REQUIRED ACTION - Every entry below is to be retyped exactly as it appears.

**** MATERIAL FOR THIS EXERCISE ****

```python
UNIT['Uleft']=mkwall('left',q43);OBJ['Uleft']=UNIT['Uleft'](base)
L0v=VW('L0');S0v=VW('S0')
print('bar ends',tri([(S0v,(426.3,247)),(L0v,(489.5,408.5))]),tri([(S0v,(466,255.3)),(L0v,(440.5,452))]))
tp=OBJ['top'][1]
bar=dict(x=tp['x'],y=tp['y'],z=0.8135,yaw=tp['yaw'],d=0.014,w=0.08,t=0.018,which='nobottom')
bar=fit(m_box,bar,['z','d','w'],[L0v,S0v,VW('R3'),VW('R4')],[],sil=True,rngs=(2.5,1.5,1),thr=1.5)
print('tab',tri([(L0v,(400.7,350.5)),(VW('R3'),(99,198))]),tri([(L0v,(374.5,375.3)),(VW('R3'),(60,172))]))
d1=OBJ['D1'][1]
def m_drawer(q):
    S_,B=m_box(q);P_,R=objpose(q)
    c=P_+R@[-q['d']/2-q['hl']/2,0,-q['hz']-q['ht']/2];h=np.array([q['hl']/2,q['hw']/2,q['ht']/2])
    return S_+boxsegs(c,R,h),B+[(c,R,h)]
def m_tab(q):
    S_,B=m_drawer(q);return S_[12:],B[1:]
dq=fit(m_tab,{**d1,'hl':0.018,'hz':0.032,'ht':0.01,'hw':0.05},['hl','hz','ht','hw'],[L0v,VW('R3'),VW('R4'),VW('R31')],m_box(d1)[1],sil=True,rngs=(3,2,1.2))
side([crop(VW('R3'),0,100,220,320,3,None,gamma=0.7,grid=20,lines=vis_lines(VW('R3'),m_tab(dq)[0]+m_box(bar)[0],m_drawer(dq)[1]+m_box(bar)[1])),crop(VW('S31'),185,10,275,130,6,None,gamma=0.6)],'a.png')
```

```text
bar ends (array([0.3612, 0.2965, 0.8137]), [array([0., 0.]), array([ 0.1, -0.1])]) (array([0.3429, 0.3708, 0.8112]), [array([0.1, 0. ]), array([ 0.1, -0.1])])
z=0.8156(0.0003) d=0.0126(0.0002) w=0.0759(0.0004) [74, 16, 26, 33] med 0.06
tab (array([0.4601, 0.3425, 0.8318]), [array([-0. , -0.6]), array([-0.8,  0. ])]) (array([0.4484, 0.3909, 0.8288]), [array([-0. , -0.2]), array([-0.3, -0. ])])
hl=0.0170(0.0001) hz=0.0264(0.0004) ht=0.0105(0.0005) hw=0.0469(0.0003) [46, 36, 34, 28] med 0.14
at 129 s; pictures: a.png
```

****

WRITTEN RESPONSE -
```python
UNIT['Uleft']=mkwall('left',q43);OBJ['Uleft']=UNIT['Uleft'](base)
L0v=VW('L0');S0v=VW('S0')
print('bar ends',tri([(S0v,(426.3,247)),(L0v,(489.5,408.5))]),tri([(S0v,(466,255.3)),(L0v,(440.5,452))]))
tp=OBJ['top'][1]
bar=dict(x=tp['x'],y=tp['y'],z=0.8135,yaw=tp['yaw'],d=0.014,w=0.08,t=0.018,which='nobottom')
bar=fit(m_box,bar,['z','d','w'],[L0v,S0v,VW('R3'),VW('R4')],[],sil=True,rngs=(2.5,1.5,1),thr=1.5)
print('tab',tri([(L0v,(400.7,350.5)),(VW('R3'),(99,198))]),tri([(L0v,(374.5,375.3)),(VW('R3'),(60,172))]))
d1=OBJ['D1'][1]
def m_drawer(q):
    S_,B=m_box(q);P_,R=objpose(q)
    c=P_+R@[-q['d']/2-q['hl']/2,0,-q['hz']-q['ht']/2];h=np.array([q['hl']/2,q['hw']/2,q['ht']/2])
    return S_+boxsegs(c,R,h),B+[(c,R,h)]
def m_tab(q):
    S_,B=m_drawer(q);return S_[12:],B[1:]
dq=fit(m_tab,{**d1,'hl':0.018,'hz':0.032,'ht':0.01,'hw':0.05},['hl','hz','ht','hw'],[L0v,VW('R3'),VW('R4'),VW('R31')],m_box(d1)[1],sil=True,rngs=(3,2,1.2))
side([crop(VW('R3'),0,100,220,320,3,None,gamma=0.7,grid=20,lines=vis_lines(VW('R3'),m_tab(dq)[0]+m_box(bar)[0],m_drawer(dq)[1]+m_box(bar)[1])),crop(VW('S31'),185,10,275,130,6,None,gamma=0.6)],'a.png')
```

```text
bar ends (array([0.3612, 0.2965, 0.8137]), [array([0., 0.]), array([ 0.1, -0.1])]) (array([0.3429, 0.3708, 0.8112]), [array([0.1, 0. ]), array([ 0.1, -0.1])])
z=0.8156(0.0003) d=0.0126(0.0002) w=0.0759(0.0004) [74, 16, 26, 33] med 0.06
tab (array([0.4601, 0.3425, 0.8318]), [array([-0. , -0.6]), array([-0.8,  0. ])]) (array([0.4484, 0.3909, 0.8288]), [array([-0. , -0.2]), array([-0.3, -0. ])])
hl=0.0170(0.0001) hz=0.0264(0.0004) ht=0.0105(0.0005) hw=0.0469(0.0003) [46, 36, 34, 28] med 0.14
at 129 s; pictures: a.png
```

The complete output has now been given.